In an effort to revive its flagging local sector, India wants to prohibit Chinese smartphone manufacturers from selling products for less than 12,000 rupees ($150). This could hurt companies like Xiaomi Corp. According to those with knowledge of the situation, the initiative aims to drive Chinese companies out of the second-largest mobile market worldwide’s bottom sector.
They said, while requesting anonymity because they were addressing a delicate subject, that it corresponds with growing worries about high-volume companies like Realme and Transsion undercutting local producers.
Exclusion from India’s entry-level market would be detrimental to Xiaomi and its competitors, who have depended on India more and more recently to fuel development as their domestic market has been subjected to a number of Covid-19 lockdowns that have severely hampered usage. According to industry researcher Counterpoint, shipments of smartphones priced under $150 accounted for up to 80% of the sales volume in India during the three months ending in June 2022.

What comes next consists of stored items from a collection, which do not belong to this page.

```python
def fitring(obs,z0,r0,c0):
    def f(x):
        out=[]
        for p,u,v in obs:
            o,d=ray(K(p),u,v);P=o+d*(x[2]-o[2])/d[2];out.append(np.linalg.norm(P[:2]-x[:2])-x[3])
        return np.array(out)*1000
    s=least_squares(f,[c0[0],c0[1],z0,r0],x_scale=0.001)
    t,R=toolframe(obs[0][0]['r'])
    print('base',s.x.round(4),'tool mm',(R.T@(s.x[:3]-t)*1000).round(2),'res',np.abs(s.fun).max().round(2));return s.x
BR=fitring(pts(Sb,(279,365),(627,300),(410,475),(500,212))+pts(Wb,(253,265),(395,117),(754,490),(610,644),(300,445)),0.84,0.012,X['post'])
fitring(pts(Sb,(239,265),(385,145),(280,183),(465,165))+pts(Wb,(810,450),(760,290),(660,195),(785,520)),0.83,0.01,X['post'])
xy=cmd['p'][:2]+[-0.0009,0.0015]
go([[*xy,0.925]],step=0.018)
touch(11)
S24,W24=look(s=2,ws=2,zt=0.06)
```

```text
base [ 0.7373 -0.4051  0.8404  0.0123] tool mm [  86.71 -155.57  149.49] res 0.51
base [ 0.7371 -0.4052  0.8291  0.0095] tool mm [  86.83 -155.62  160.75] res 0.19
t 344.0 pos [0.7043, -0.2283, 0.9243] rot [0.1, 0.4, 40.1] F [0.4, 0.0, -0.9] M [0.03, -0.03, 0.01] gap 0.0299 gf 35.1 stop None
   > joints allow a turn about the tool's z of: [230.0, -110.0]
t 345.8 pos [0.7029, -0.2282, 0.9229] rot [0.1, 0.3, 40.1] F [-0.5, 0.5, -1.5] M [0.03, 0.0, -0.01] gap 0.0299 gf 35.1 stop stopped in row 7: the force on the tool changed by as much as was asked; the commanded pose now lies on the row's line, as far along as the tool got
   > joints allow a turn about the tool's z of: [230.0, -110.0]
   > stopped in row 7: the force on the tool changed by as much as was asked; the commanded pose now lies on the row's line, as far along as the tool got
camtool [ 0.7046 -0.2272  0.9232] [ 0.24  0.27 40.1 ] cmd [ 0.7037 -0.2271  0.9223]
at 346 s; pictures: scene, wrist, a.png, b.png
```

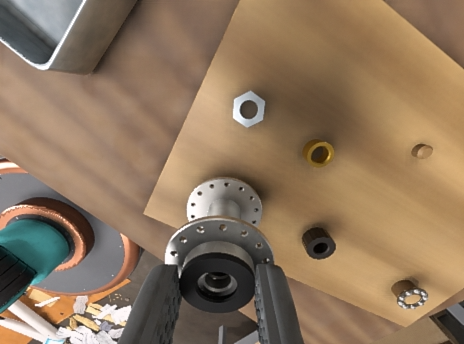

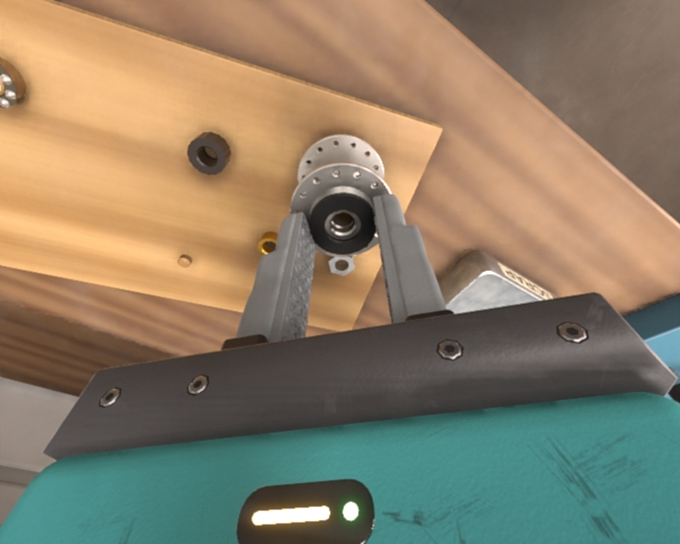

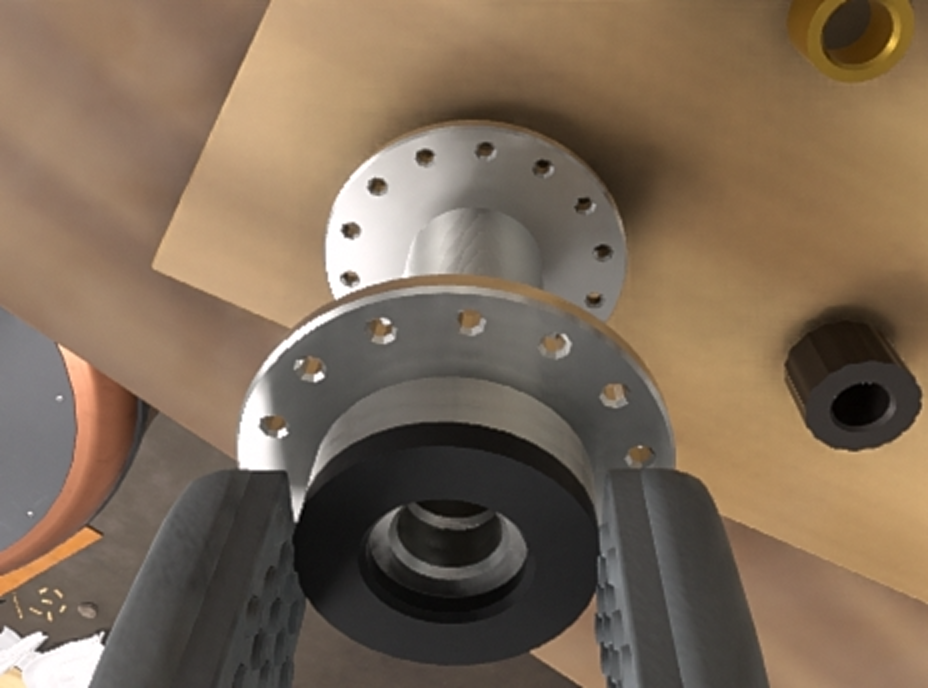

During the last few minutes of trading on Monday in Hong Kong, Xiaomi’s shares continued to decline. It decreased by 3.6 percent, bringing this year’s loss to more than 35 percent. The insiders said it’s uncertain whether Prime Minister Narendra Modi’s administration will make any announcements or utilise unofficial methods to express its support for Chinese businesses.
Xiaomi and its rivals Oppo and Vivo have already been exposed to intense financial examination by New Delhi, which has resulted in tax demands and claims of money laundering. The government has already used clandestine methods to outlaw communications equipment made by ZTE Corp. and Huawei Technologies Co. Although there isn’t a formal regulation that forbids Chinese networking equipment, cellular operators are urged to buy alternatives.
Since Apple Inc. and Samsung Electronics Co. charge more for their phones, the change shouldn’t have an impact on them. Requests for comment from Transsion, Realme, and Xiaomi representatives went unanswered. Inquiries from Bloomberg News went unanswered by the technology ministry of India’s spokespeople as well.
In the summer of 2020, India increased pressure on Chinese businesses after a confrontation between the two nuclear-armed neighbours on a disputed Himalayan border resulted in the deaths of over a dozen Indian soldiers. As ties between the two nations deteriorate, it has subsequently blocked more than 300 applications, including WeChat from Tencent Holdings Ltd. and TikTok from ByteDance Ltd.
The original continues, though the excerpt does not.